Navy chewed up the first 9:03 of the final quarter with a 13-play, 87-yard drive capped by Gee Gee Greene’s 25-yard run. Army’s last glimmer of hope, a penalty flag, lay on the field as the Midshipmen celebrated.

The call was a facemask against Army, and a 31-10 margin for Navy.

"We needed that," Niumatalolo said. "Give [Army] credit. They came back after that drive and battled, and then our guys responded. This whole year, our guys continued to compete."

Steelman, who went 11-for-20 passing for 128 yards and two TDs, completed a 45-yarder to Malcolm Brown with 4:05 remaining to make it 31-17.

Navy recovered the onside kick, but failed to gain a first down and was forced to punt. Army, which had been forced to burn its timeouts, ran a hurry-up offense but failed to score in the closing minutes. The Midshipmen stopped Steelman on fourth and goal with 5 seconds remaining, and Niumatalolo got a Gatorade shower.

Army was forced to soak up another defeat in the storied series.

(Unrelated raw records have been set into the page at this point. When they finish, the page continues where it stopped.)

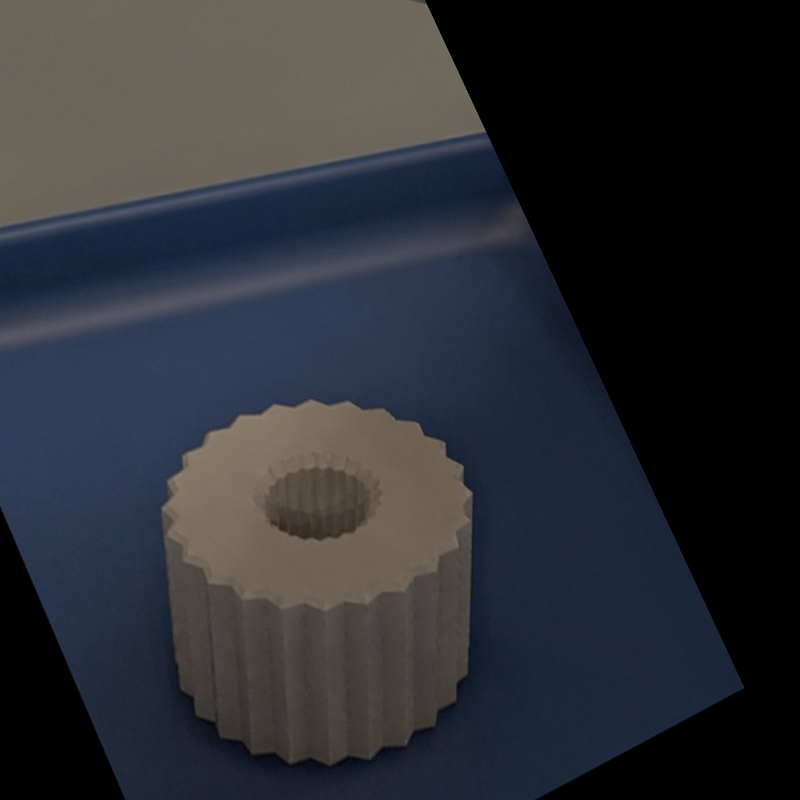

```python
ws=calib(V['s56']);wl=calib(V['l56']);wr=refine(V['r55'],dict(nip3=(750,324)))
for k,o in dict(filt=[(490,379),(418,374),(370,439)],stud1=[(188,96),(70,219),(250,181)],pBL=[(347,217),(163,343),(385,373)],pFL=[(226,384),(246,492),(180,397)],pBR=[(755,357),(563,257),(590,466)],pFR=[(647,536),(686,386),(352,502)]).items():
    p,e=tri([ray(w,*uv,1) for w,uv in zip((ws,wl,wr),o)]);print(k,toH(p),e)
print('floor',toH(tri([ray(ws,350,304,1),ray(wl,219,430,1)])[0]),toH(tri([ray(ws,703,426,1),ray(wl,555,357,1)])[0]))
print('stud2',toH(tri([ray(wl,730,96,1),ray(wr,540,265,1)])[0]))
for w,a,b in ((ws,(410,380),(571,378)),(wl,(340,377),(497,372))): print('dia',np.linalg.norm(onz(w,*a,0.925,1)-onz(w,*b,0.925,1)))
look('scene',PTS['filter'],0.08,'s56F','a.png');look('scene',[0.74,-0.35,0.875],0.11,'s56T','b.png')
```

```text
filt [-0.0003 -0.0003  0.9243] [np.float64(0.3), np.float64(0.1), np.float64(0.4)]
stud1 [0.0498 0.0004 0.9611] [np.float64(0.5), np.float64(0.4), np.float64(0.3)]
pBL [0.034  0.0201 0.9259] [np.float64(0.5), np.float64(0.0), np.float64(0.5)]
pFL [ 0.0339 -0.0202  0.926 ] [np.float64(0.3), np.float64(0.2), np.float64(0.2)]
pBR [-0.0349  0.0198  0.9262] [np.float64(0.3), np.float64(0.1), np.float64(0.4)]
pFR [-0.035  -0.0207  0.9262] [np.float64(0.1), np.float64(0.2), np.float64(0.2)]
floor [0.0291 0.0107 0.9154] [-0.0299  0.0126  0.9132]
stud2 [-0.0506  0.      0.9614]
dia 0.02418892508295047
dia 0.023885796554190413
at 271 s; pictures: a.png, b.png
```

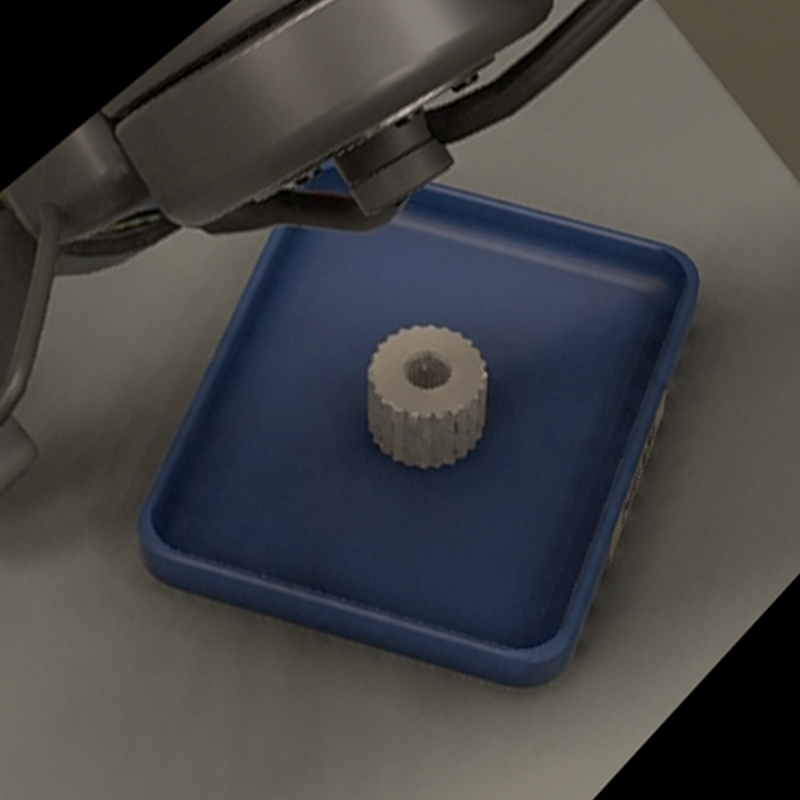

“We’ve played just well enough all year to bring winning football back,” said Army coach Rich Ellerson, whose team is headed to its first bowl game since 1996, a matchup with SMU in the Armed Forces Bowl on Dec. 30 in Dallas. “We’re 6-6 now. I’ve got to somehow, someway get everyone focused on that, and not this.”

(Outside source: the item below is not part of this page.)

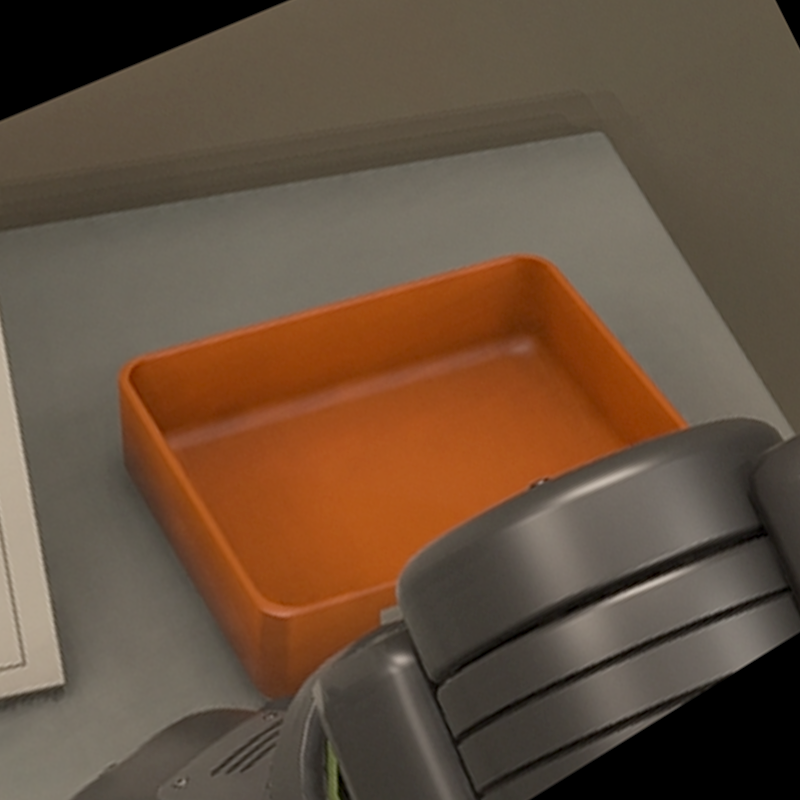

Dobbs completed six of 11 passes for 186 yards and two TDs, including a 77-yarder to John Howell that made it 10-0 in the first quarter. It was the longest pass play in Army-Navy history, surpassing a 69-yarder from Navy’s Brian Broadwater to Ryan Read in 1998. Dobbs has thrown 12 TD passes this season, tying Alton Grizzard for most in a season at Navy.

Dobbs led the Midshipmen in rushing with 54 yards on 20 carries. Steelman led the Black Knights with 74 yards on 19 carries. Both teams finished well below their rushing averages. Navy, which came into the game No. 5 in the nation at 302 yards a game, netted 139 yards on the ground. Army had been No. 9 nationally with an average of 260, but finished with 209.

Navy's seniors had a chance to become the first class to keep Army out of the end zone for four straight years, but had to settle for outscoring the Black Knights 120-23 during that span. The Midshipmen now have a chance to tie the program record for season victories with a 10th in the Poinsettia Bowl.

"[The Black Knights] are a good, well-coached football team, and we feel very fortunate to come away with a W," Niumatalolo said. "They've gotten better, but we're not a bad team ourselves."